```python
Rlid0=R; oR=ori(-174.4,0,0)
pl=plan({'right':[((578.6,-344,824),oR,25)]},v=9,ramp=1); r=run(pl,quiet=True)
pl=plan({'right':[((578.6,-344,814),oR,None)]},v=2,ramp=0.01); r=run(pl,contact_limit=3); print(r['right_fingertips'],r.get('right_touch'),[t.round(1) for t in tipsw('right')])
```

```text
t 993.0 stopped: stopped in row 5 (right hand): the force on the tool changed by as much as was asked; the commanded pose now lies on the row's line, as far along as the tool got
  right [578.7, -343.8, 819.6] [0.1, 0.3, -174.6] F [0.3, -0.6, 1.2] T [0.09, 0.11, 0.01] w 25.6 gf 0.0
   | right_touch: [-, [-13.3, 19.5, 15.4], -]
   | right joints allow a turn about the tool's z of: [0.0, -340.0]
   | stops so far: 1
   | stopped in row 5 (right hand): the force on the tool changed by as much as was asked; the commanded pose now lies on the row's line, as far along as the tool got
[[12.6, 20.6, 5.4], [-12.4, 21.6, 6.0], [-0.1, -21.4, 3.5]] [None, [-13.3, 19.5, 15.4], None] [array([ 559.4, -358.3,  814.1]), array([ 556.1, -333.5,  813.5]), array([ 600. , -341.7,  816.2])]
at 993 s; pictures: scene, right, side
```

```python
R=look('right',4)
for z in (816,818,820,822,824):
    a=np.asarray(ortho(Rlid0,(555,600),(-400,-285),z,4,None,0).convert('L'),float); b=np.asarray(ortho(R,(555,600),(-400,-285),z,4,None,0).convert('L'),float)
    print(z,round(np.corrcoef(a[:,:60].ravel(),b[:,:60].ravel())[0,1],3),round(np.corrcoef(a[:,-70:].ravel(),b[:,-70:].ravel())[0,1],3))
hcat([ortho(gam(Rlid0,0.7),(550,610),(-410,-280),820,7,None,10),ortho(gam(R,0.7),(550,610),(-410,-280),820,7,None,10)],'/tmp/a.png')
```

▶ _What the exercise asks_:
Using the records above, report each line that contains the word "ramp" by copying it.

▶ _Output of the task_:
pl=plan({'right':[((578.6,-344,824),oR,25)]},v=9,ramp=1); r=run(pl,quiet=True)
pl=plan({'right':[((578.6,-344,814),oR,None)]},v=2,ramp=0.01); r=run(pl,contact_limit=3); print(r['right_fingertips'],r.get('right_touch'),[t.round(1) for t in tipsw('right')])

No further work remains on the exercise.